The thing that gave us concern was the amount of planning and detail. – Salt Lake County District Attorney Sim Gill

SALT LAKE CITY — Criminal charges were filed Monday against a Salt Lake man who prosecutors say planned to "kill as many people as possible" this week at a downtown mall and Sugar House movie theater.

Jack Harry Stiles, 42, was charged in 3rd District Court with threat of terrorism, a second-degree felony. His bail was set at $1 million.

Stiles had "specific, detailed plans to engage in a mass shooting" on Sept 25, the anniversary of his mother's death, according to the charging documents. He allegedly told investigators that his plan included purchasing two automatic handguns with silencers and five extra magazines, and he had already "scoped and mapped out the best spots to hide that will still allow him to kill the most amount of people."

His targets included City Creek Center, where he planned to "just randomly shoot and kill people" during lunch time, the charges state. He also targeted Sugarhouse Movies 10 where he had already scoped out the exits in the theater and planned to "shoot people's heads off" from the back of the room, prosecutors said.

Stiles allegedly said he planned to do that shooting in the early afternoon because if it was too busy, "people will run everywhere making it difficult for him to select and shoot."

His final target was going to be a UTA bus or TRAX train where he planned to place a bomb under the bus and have it detonate on Main Street right when it went under the pedestrian walkway at City Creek Center, according to the charges.

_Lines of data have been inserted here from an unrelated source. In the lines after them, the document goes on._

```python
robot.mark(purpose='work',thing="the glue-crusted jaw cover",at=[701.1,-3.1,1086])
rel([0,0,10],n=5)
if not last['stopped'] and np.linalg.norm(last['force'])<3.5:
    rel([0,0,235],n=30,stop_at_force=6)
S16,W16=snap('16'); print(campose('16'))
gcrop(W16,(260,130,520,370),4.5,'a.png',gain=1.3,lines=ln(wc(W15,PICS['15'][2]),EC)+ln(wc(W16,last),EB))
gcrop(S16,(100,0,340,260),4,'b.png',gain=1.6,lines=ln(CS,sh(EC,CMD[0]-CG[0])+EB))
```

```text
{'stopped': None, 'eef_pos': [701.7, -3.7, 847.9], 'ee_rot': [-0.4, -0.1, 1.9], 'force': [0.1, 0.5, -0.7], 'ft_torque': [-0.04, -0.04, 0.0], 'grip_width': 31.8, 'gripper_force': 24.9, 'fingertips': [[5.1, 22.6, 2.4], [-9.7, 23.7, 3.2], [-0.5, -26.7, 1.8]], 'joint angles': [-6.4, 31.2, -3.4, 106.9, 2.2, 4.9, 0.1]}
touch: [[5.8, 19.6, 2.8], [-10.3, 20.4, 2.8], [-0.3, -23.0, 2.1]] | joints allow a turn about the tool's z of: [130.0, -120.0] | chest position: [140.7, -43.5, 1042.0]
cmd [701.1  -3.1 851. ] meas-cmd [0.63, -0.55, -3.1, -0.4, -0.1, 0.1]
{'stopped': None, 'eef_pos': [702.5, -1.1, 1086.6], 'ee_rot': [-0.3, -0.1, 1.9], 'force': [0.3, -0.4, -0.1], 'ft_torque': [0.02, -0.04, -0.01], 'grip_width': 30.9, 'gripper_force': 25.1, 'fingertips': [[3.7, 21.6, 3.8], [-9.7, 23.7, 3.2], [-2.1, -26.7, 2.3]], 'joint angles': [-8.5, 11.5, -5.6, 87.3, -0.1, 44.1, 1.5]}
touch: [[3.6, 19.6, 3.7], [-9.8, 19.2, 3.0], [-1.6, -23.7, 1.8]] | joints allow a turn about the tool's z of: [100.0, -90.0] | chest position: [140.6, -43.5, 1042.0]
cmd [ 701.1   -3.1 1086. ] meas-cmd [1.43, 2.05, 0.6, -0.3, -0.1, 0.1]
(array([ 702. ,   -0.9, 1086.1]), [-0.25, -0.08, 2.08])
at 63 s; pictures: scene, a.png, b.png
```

Police say Stiles had been researching bomb construction.

Stiles allegedly also said he would "randomly kill people until he runs out of ammunition," but also noted that if police responded, he would surrender because they are "faster shots."

Police first learned of the plan on Aug. 12 when a West Valley police officer was dispatched to Pioneer Valley Hospital. The charging documents do not say why Stiles was at the hospital, but mention that the responding officer met with a "crisis worker" who told police what Stiles was allegedly planning.

Salt Lake County District Attorney Sim Gill couldn't say Monday whether investigators believe Stiles would have actually carried through with his plan or was capable of doing it. But he said his office has to take the threat seriously because of how much Stiles had apparently thought it out.

"The thing that gave us concern was the amount of planning and detail," he said.